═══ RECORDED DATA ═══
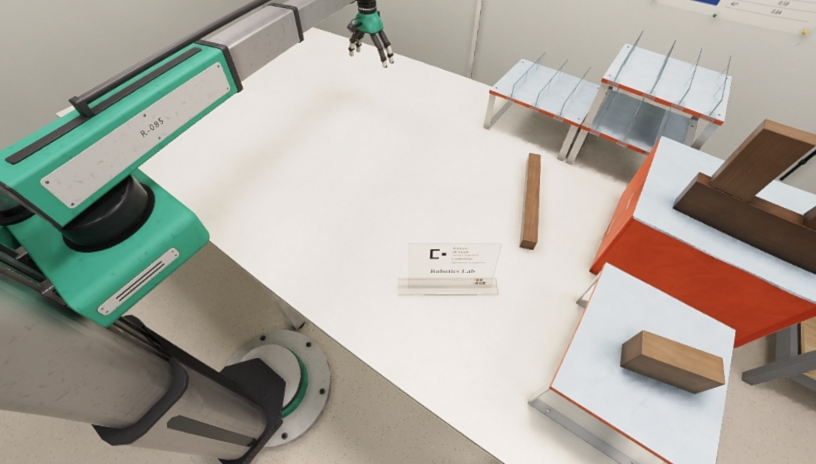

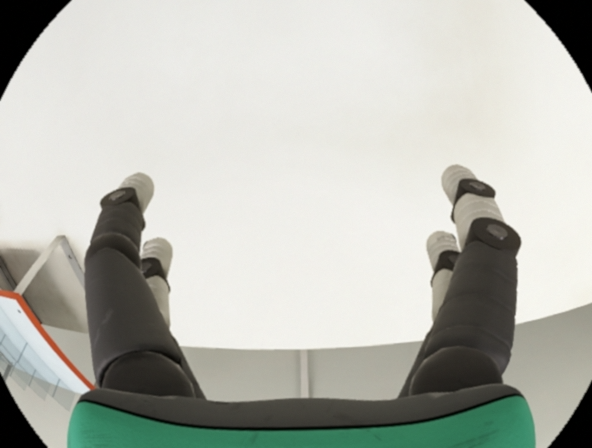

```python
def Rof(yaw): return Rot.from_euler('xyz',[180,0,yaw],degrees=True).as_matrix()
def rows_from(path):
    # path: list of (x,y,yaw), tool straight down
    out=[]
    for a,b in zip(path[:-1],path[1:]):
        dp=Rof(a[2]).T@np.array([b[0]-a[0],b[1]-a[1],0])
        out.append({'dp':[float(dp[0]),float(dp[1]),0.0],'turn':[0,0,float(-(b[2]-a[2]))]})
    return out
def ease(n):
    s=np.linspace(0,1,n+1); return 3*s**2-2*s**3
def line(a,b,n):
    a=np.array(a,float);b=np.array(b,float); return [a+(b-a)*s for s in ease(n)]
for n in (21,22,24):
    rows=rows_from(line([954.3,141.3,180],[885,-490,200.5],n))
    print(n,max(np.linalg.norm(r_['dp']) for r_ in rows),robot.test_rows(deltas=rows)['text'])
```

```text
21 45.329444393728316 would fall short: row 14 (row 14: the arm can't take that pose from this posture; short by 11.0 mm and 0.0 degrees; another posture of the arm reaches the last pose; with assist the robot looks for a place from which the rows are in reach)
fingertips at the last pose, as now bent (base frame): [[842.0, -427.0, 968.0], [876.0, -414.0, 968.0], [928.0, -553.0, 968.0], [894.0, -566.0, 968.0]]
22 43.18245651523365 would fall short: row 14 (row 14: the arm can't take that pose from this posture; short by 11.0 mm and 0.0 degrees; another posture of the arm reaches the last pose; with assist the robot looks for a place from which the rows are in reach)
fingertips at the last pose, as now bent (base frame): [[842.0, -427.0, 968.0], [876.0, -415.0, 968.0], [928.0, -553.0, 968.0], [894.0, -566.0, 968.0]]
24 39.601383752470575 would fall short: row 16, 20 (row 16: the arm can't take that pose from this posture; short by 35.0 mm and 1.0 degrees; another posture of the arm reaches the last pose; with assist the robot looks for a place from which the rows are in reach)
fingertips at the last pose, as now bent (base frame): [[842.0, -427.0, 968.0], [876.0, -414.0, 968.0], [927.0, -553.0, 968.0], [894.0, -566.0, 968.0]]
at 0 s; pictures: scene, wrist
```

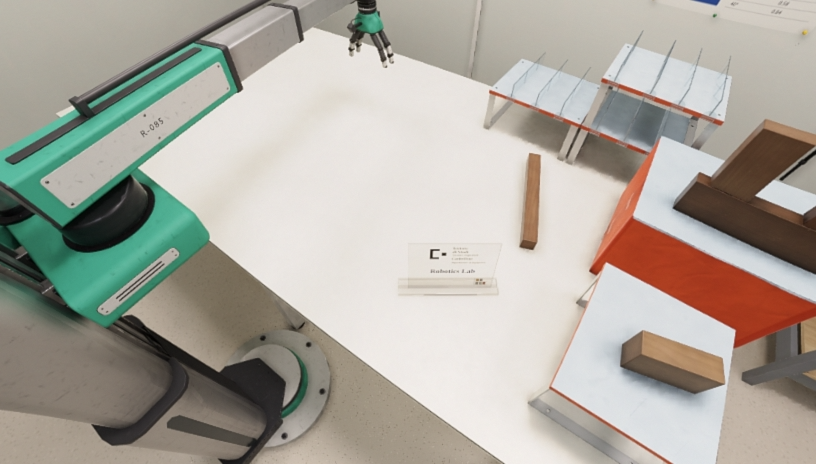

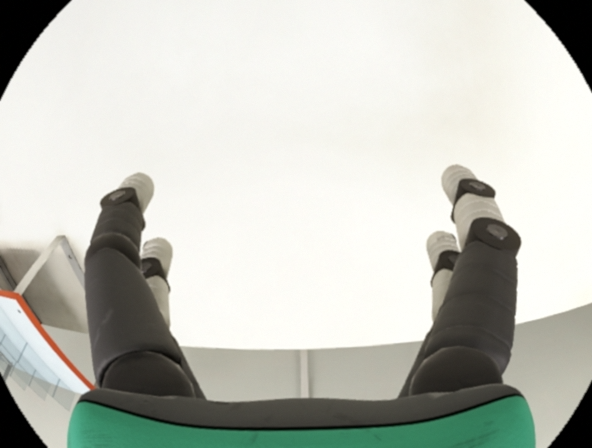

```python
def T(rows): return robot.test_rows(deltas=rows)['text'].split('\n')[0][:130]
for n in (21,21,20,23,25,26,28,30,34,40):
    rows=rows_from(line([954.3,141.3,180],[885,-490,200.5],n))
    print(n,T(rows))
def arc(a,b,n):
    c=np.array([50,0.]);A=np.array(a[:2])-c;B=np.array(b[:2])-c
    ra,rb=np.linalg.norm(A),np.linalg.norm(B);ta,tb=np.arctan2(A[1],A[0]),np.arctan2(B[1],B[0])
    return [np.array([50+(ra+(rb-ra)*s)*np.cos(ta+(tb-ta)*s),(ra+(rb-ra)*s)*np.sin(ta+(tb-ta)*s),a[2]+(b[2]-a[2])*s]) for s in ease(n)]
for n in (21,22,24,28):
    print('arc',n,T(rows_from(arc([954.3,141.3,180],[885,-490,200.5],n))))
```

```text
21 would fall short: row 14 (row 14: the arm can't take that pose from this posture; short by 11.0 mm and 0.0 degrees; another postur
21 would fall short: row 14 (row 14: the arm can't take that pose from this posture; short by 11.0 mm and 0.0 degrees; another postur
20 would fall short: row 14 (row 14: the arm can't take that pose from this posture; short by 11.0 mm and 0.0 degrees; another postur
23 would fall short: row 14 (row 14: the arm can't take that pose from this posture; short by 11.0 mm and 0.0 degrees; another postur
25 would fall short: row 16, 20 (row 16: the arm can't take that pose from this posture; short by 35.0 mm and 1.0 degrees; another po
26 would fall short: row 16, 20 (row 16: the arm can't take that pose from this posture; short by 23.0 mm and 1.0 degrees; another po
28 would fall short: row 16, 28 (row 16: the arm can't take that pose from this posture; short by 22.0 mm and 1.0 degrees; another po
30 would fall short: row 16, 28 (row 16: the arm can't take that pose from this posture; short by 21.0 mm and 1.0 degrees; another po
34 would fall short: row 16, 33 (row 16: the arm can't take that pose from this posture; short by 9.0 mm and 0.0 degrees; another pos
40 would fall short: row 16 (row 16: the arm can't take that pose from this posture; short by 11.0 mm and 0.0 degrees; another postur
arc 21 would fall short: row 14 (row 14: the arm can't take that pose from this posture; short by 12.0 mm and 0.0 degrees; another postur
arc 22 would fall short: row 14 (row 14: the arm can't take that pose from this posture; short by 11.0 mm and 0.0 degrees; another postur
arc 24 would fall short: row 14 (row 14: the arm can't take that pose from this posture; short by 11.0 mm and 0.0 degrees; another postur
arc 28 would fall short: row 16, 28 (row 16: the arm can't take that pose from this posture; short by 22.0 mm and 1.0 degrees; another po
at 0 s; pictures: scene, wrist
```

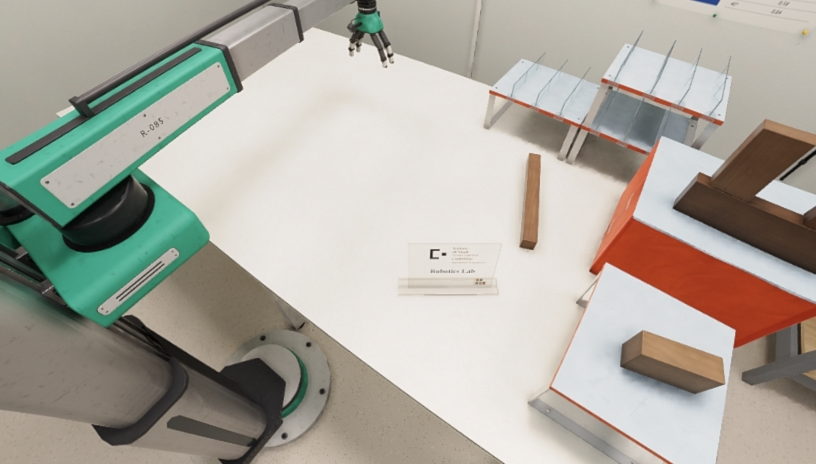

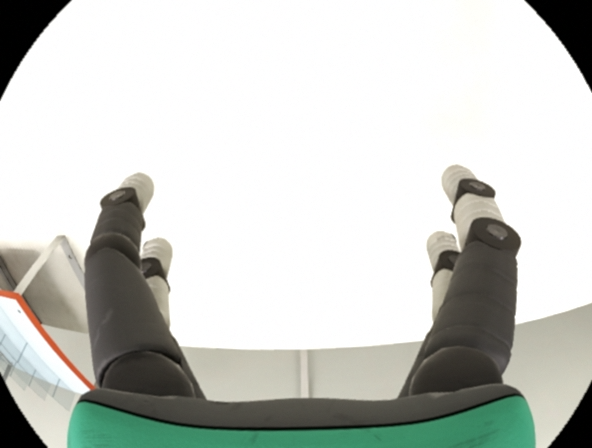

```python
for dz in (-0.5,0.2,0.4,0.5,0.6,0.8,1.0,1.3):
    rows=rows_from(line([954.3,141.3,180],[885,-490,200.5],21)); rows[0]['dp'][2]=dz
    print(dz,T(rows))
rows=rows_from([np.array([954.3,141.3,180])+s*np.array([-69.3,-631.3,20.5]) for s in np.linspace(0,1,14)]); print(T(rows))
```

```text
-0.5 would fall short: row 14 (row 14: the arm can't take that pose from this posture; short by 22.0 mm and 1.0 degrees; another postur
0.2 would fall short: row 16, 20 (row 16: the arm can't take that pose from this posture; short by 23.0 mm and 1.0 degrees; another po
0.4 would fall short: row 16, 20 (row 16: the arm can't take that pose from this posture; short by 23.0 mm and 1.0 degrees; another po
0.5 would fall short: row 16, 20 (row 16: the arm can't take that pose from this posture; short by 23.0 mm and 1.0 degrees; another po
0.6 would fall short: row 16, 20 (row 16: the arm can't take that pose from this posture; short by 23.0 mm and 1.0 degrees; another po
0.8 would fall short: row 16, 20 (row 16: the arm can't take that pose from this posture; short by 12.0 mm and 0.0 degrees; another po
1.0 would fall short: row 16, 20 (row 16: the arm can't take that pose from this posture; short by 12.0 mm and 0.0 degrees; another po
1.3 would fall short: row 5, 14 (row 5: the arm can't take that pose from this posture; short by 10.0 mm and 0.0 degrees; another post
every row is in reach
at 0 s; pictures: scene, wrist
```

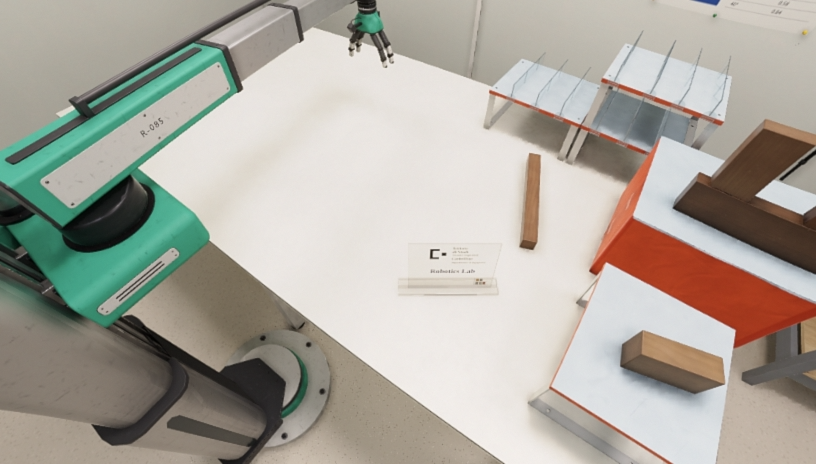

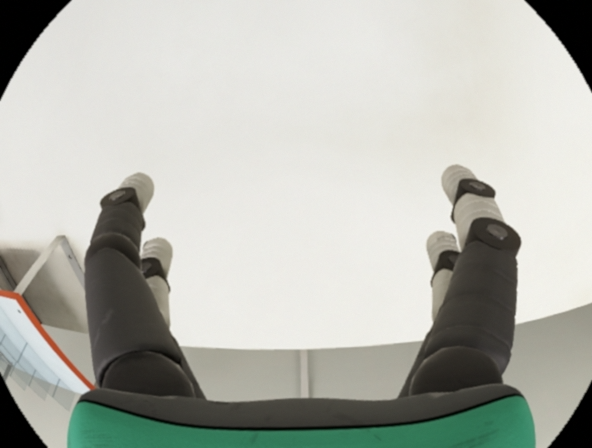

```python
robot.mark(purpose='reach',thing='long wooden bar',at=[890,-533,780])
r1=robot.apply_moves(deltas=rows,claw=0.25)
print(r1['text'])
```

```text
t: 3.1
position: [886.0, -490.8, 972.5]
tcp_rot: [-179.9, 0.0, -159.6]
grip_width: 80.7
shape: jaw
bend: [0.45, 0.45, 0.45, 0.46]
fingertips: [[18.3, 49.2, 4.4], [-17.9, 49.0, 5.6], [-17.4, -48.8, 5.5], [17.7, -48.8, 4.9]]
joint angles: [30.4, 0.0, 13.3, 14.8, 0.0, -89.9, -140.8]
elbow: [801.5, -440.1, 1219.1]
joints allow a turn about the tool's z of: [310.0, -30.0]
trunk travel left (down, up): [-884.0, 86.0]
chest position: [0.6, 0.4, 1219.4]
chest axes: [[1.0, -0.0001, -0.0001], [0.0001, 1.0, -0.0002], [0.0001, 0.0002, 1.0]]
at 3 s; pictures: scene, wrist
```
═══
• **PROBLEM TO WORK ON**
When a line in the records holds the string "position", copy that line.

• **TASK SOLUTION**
position: [886.0, -490.8, 972.5]
chest position: [0.6, 0.4, 1219.4]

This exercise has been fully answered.